There’s been a lot of shenanigans on this blog with a lot of wild claims and I want to say that the President of the United States is actually behind all this blogstuff. Yesterday, I said I was Osama Bin Laden but that was because I’m trying to smoke him out of his hole, you know get him to respond to this blog.
   Well there were forty people that come to this blog yesterday and none of them were Nasty Old Osama. Before yesterday I was trying to make these entries seem artistic and  that was because I was trying to smoke the art-fags out of their holes. You know, get the young intellectual pinkos who gotta think about everything to come out and comment. And then we could nab them when they commented something bad.
     When I was a young boy my daddy read to me bedtime stories about McCarthyism. I sure do miss those days. Maybe that was when I got the literature installed in me, you know that was when I soaked it up real good and that’s why I’ve got this itching to write. (Okay I got ghost writers to write the entries on most of these blogs but I did watch while I gave them a framework for them to write inside.)
   Anywho, I’ve got one story that was mailed into me by a young boy from Winesburg, Ohio. Here’s all the literature that you need to read. This and the Bible.  This, the Bible and the Anti—Terrorist Bill. No don’t bother reading the Anti-Terrorist Bill. It’s really long. 
  Read this…

The Day George W Bush Defeated the Terrorists

     The day that George W Bush defeated the terrorists was a cold day. There were white clouds in the sky and the weatherman said that it could rain in the afternoon. Most people were going about their daily affairs in the city of Baghdad but of course not everyone was busy getting groceries or taking the kids to school or going to work to make money for the family. Some people were sleeping in until ten or eleven. These were the terrorists !! 
    The day that the terrorists woke up extra late was an ordinary day in Baghdad. The terrorists woke up late because they had used all their alarm clocks in bomb devices. That day they were going to go to the market to buy more alarm clocks but they had to go in disguise because they knew the Americans watched the alarm clock dealer in the market extra carefully. The terrorists woke up at twelve o’clock that day because when you don’t get up on time you want to sleep in later and later. After months of living without an alarm clock you can actually sleep in until the time you have to go back to bed. That was the kind of life the terrorists were living. No life worthy of a decent human being. 
   On the day the terrorists woke up at twelve o’clock, they had their disguises laid out next to them. They woke up and didn’t say anything to each other because they were trained to say only the most basic things. All these basic things began with “Allah willing” and you can’t say “Allah Willing Good Morning” because it sounded dumb even to the terrorists who were dumb. Without saying good-morning or brushing their teeth or eating breakfast, the terrorists got up from their carpets on the floor and put on their disguises. They had a giant camel costume that they were going to use to go to the market to buy the alarm clock.

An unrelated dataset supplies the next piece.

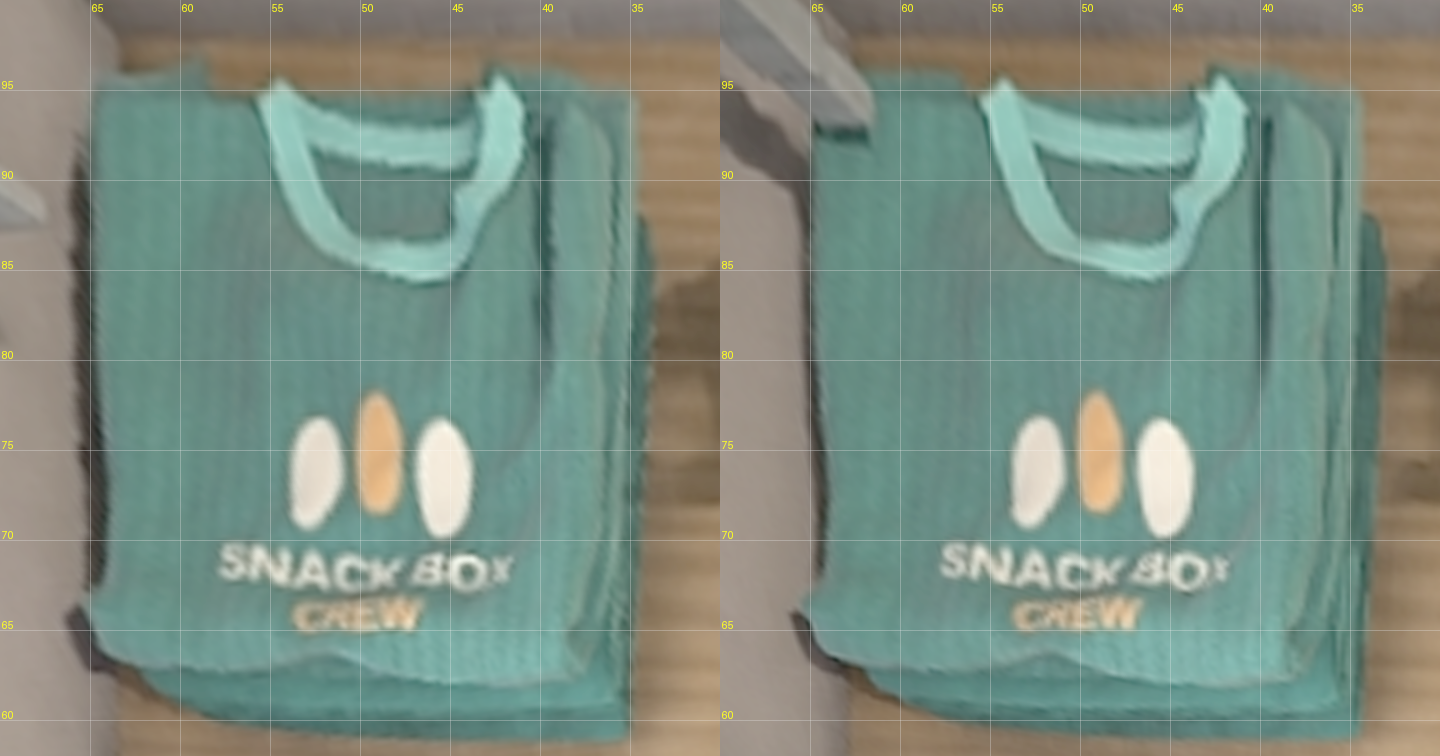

One of them dressed up as an old lady in a black bed-sheet and the other four terrorists climbed into the camel costume. 
   The day that the terrorists went to the market dressed up as a camel was not a good day to be a terrorist because George W Bush was dressed up as a camel too !! He knew about the terrorists because he’d been sleeping on the roof of their house all night waiting for them to make their move. He also brought a camel costume which was built with American technology so you only needed one man inside to control everything. George W Bush was in his camel costume when he came up from behind the terrorists. He mounted the other camel in order to trick the terrorists into not knowing what to do. The terrorist dressed as an old lady tried to shoo George W Bush away but he continued mounting and humping the other camel in order to make other people on the street laugh and say things like “Allah willing that’s the funniest thing I’ve seen in my life” or “Allah willing who has ever seen a camel mount another in broad daylight it’s time we veil our camels too !!” The fake camel penis that George W Bush was using to probe around the insides of the other camel had a nozzle at the end where deadly gas came out and then killed the terrorists hiding inside the camel.  When the camel collapsed on the street and people were amazed to see a camel hump another camel to death, George W Bush trampled the other terrorist and then secretly – when no one was looking – grabbed the terrorist’s cell phone.
   “I’m in Baghdad now and I’m coming to get you,” George W Bush texted into the terrorist’s cell phone and he sent the message to every single terrorist in the world. He also included a picture of the scene of the dead terrorists who had tried to crawl out of the camel costume. He also explained how he killed them. When the terrorists around the world saw this scary message they all strapped their bombs onto their bodies and ran in the direction away from Bagdad where they could safely blow themselves up without getting humped to death by a camel.  The last seconds of all their lives were filled with fear and respect for the cleverness of George W Bush.
   On the evening of the day that George W Bush defeated the terrorists, the sunset was streaked with red bands that went through the clouds and some people said that it resembled an American flag flying in the sky, waving goodbye.